Every day in New York, hundreds of garbage trucks log long hours on the city’s streets, pumping exhaust fumes into the air along with a cacophony of unpleasant sounds and smells.

These vehicles frantically crisscross the five boroughs collecting trash from companies big and small before hauling it off to parts unknown. Over-extended drivers pose a threat to themselves and those around them.

These are problems and the city thinks it has a solution but it might leave the real estate industry holding its collective nose.

“It’s like you saying, OK, I’m gonna get a chocolate cake, do you like it with chocolate chips, sprinkles or coconut?” Carl Hum, the Real Estate Board of New York’s head of governmental affairs, said of the city’s proposal. “Problem is I’m allergic to chocolate cake. It doesn’t matter what you put on it, I don’t want it.”

The Sanitation Department’s proposal calls for the city to be broken up into 20 zones, each with between three and five approved carters that will have to meet city standards. Routes will be limited to 70 miles or fewer and hauling companies will be restricted in the number of zones they can operate in.

The idea, Sanitation Commissioner Kathryn Garcia said, is to streamline the system so trucking companies aren’t driving all over the city to improve safety and protect the environment.

A recent analysis of the carting industry by the city revealed that some workers were clocking 16-hour days on grueling routes that generated minimal pay.

“For municipal collection, a very long route is nine miles compared to 200 miles on the private side,” Garcia said, “and part of that is because we’re doing every house and filling up a truck fairly quickly.
“If the municipal sector worked like theirs did, I would pick up three houses on a block then drive 10 miles and do three more houses then drive 10 more miles and do three more houses.”

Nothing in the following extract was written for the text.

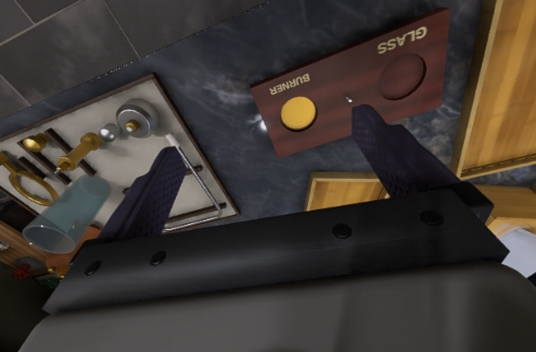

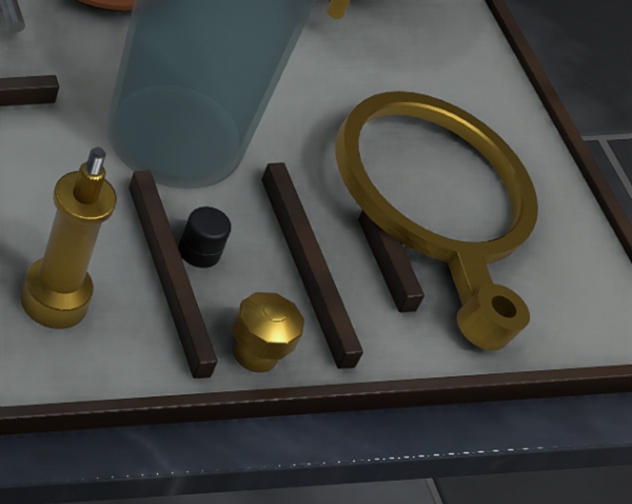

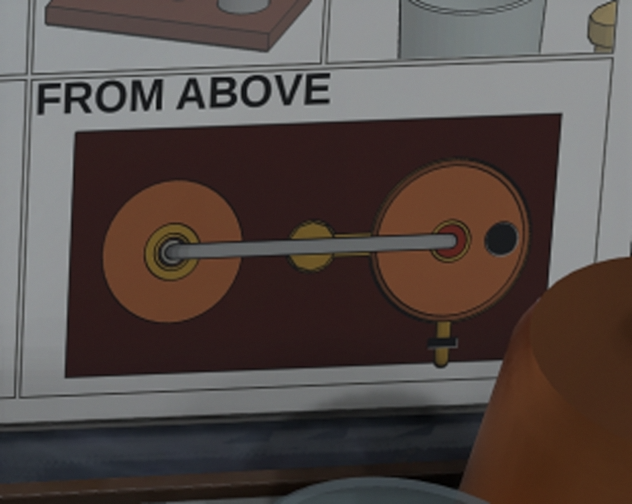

However, Hum said the model put out by the city would only hurt competitive pricing, force carting operations out of business and result in a lower quality of service.

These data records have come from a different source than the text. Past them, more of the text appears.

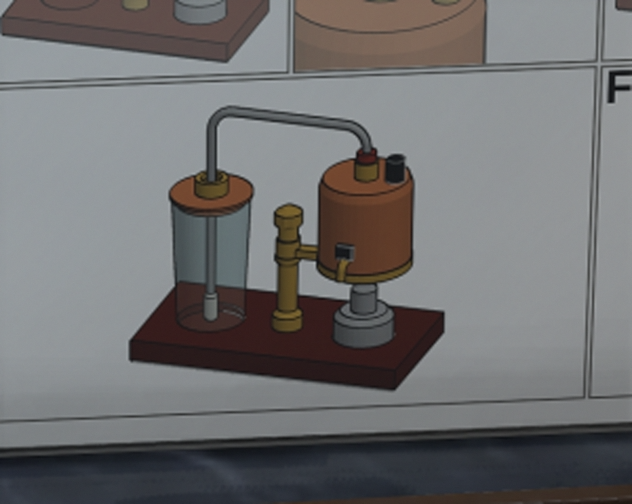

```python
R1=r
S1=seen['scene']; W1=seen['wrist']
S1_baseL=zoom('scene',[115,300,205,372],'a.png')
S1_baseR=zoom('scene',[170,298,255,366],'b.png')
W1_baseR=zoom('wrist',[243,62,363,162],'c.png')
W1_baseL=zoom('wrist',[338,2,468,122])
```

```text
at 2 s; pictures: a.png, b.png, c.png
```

Last week, REBNY and the local chapter of the Building Owners and Managers Association joined other interest groups to push back against a Sanitation Department’s proposed collection zones system but those cries fell on deaf ears. No changes were made during last week’s Commercial Waste Zones Advisory Board meeting.

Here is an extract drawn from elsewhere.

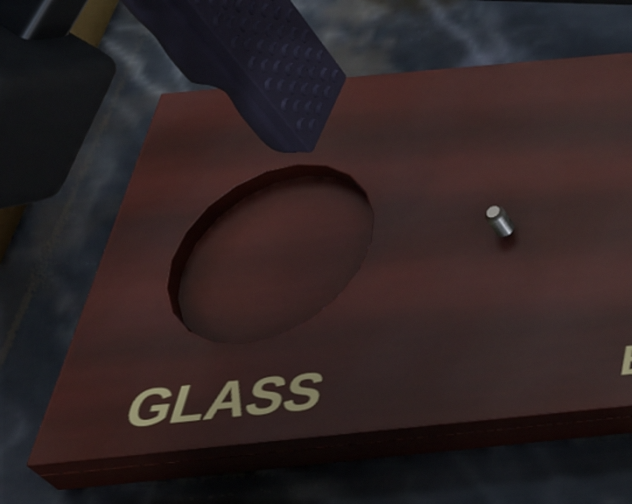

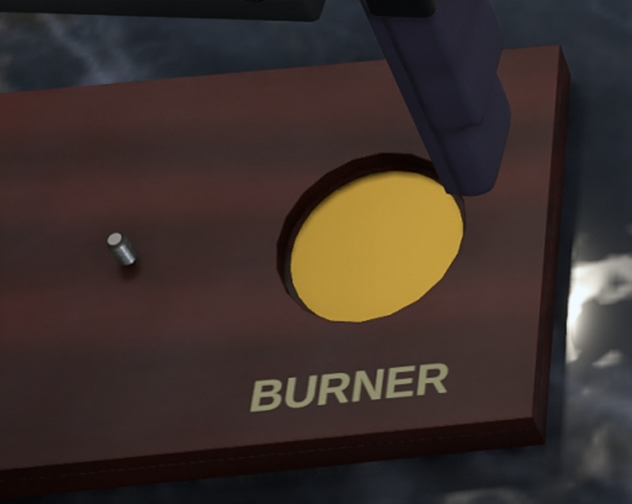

While the city has not finalized its plan, the zone component is here to stay.

Hum said the city’s initial proposal in 2016 was a one carter per zone franchise system. In two years, the advisory board has gotten the city to come around to the semi-competitive system presented today.

“To go back to the cake analogy,” Hum said, “it’s like choosing pine nuts because it’s what I’m least allergic too.”

Questions remain about how the chosen carters will be able to both guarantee pricing to gain access to a zone and also compete with the two-to-four other companies within the zone.

The city will also have to find ways to prevent price fixing and avoid the growing pains experienced by other large cities, such as Los Angeles, when introducing zone-based franchising systems.

Garcia said the city is open to tweaking its proposal but sweeping changes are off the table. Her department plans to launch an environmental impact study before the end of this summer en route to a gradual roll-out that could begin as early as 2020.

“This can really be a win-win for both the business community and the public at large,” she said. “I think we’ll be able to maintain choice, which is really important, and get a lot of public benefits in terms of the environment and safety.”

Hum said the real estate industry is on board with regulations that would make the system safer, greener and more efficient, just not at the expense of the free market.

Both REBNY and BOMA have endorsed a legislative proposal from Councilman Robert Cornegy, which would allow the city to oversee industry training standards, equipment requirements and other facets without dictating which carting businesses can operate in the city and where.

“At the end of the day, the change has to come through legislation so we feel Cornegy’s bill should get a fair hearing,” Hum said. “It’s about putting your money where your mouth is and having a much more intellectually honest debate.”